“Olá, meninas! Vou contar minha experiência pra vocês, pois fiz minha cirurgia dia 26 de março. Se eu falar pra vocês que está sendo fácil, estarei mentindo. (…) Todos os dias penso no arrependimento dessa cirurgia”, desabafa, em uma comunidade virtual, uma paciente submetida a uma cirurgia estética genital cerca de um mês antes. Nos comentários da postagem, uma mulher que passara pelo mesmo procedimento concorda sobre as dificuldades do pós-operatório: “Fico me perguntando pq eles não falam sobre todas estas ocorrências p nós pacientes, ficamos apreensivas sem saber se podem ocorrer ou não aff.”
Na área do fórum on-line destinada à chamada ninfoplastia, cirurgia plástica de redução dos pequenos lábios vaginais, outras 1.015 histórias reais detalham a experiência. Cada relato, por sua vez, traz vários comentários, com teores diversos. Há quem diga ter ficado satisfeita com o procedimento; enquanto outras demonstram arrependimento. E existem também as que repetiram a intervenção. A intensa participação em um só fórum é um indício da grande procura pela cirurgia íntima feminina no Brasil, comprovada por números da Sociedade Internacional de Cirurgia Plástica Estética (Isaps), que reúne indicadores de 23 países. Segundo dados do ano passado, foram realizadas 28.478 ninfoplastias no país, campeão na realização do procedimento, seguido pelos Estados Unidos, com 18.316 intervenções.
“As cirurgias íntimas podem ser apresentadas como um caso particular no qual as exigências em torno de um corpo feminino ‘perfeito’, e alvo de grandes investimentos, tornam-se imperativas e conduzem a transformações corporais e subjetivas importantes”, analisa a antropóloga Fabíola Ronden, em estudo publicado em História, Ciências, Saúde, Manguinhos, no qual investiga disputas entre as duas especialidades médicas autorizadas pelo Conselho Federal de Medicina (CFM) a realizar cirurgias íntimas no país: ginecologia e cirurgia plástica.

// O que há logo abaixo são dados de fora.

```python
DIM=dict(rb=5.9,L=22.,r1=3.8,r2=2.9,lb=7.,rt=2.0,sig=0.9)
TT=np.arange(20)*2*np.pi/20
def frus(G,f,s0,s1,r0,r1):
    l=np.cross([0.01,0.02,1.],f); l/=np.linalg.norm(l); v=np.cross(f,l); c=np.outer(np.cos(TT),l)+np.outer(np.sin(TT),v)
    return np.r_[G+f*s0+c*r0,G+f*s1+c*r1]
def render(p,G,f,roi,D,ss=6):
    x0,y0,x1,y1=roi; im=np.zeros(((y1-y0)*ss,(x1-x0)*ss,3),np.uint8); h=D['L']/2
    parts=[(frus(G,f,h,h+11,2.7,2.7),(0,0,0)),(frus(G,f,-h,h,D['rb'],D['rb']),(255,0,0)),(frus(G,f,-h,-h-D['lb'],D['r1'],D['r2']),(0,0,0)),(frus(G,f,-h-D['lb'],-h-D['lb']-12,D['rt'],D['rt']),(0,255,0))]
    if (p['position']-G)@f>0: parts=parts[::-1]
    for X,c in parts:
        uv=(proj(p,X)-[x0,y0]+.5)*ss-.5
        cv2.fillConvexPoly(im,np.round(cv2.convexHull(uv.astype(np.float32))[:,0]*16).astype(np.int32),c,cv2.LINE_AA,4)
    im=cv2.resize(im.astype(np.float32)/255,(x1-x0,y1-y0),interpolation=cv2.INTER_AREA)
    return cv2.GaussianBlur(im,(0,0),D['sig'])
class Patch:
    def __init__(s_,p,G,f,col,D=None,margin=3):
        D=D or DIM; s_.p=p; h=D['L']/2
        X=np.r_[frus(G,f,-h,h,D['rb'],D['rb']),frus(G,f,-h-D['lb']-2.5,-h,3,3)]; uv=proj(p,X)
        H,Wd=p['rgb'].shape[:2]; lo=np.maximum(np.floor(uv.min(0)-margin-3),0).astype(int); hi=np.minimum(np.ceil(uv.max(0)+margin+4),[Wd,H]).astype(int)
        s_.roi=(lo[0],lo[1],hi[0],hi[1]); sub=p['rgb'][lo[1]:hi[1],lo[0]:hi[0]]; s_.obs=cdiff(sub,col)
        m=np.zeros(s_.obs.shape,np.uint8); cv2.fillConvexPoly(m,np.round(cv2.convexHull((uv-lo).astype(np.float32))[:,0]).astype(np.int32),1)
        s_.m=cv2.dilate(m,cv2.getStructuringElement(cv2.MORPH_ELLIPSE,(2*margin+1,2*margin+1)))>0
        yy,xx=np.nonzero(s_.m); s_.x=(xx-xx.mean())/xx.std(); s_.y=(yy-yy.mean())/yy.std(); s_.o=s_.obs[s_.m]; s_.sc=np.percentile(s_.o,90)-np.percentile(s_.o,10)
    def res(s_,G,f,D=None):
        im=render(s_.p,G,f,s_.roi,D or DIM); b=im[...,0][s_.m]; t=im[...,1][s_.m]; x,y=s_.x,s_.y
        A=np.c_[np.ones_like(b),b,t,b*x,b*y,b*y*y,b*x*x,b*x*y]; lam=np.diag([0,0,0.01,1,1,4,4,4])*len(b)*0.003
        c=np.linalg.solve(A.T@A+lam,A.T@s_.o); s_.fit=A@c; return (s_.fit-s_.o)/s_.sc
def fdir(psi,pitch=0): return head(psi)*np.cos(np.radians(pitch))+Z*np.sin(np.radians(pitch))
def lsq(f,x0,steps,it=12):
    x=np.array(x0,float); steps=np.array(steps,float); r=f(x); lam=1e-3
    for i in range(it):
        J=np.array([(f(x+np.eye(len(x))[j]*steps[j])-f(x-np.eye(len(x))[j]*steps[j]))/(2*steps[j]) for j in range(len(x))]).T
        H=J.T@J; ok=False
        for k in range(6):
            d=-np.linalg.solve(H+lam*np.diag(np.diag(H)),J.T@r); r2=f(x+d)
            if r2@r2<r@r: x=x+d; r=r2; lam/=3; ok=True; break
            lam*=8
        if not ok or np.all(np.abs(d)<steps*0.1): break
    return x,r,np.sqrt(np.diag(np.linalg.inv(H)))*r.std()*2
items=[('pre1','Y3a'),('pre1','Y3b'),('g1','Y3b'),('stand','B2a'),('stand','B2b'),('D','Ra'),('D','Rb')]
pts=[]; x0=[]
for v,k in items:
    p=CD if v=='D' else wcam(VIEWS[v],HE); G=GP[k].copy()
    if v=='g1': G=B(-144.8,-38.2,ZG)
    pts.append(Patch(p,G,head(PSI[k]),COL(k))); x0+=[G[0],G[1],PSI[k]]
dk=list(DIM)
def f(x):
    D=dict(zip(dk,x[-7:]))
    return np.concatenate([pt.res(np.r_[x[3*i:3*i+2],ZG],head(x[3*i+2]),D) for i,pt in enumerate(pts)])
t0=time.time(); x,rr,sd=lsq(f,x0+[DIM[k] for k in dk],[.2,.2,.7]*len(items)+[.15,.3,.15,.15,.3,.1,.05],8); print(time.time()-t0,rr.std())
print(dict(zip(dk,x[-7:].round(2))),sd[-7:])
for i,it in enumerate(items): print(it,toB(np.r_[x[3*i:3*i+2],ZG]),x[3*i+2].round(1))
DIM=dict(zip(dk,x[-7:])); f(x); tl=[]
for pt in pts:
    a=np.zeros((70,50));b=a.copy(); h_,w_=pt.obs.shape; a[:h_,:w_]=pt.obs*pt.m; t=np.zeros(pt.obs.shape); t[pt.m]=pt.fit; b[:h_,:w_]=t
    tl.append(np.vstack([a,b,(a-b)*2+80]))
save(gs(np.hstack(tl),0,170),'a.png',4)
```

Professora da Universidade Federal do Rio Grande do Sul (UFRGS), pesquisadora de temáticas relativas a gênero e ciência; relações de gênero, corpo, sexualidade, saúde; biotecnologias e história da medicina no Brasil e autora de Uma ciência da diferença: sexo e gênero na medicina da mulher e A arte de enganar a natureza: contracepção aborto e infanticídio no início do século 20, ambos lançados pela Editora Fiocruz, Rohden destaca que esse cenário de transformações no corpo feminino se acentuou com a emergência da internet e das redes sociais.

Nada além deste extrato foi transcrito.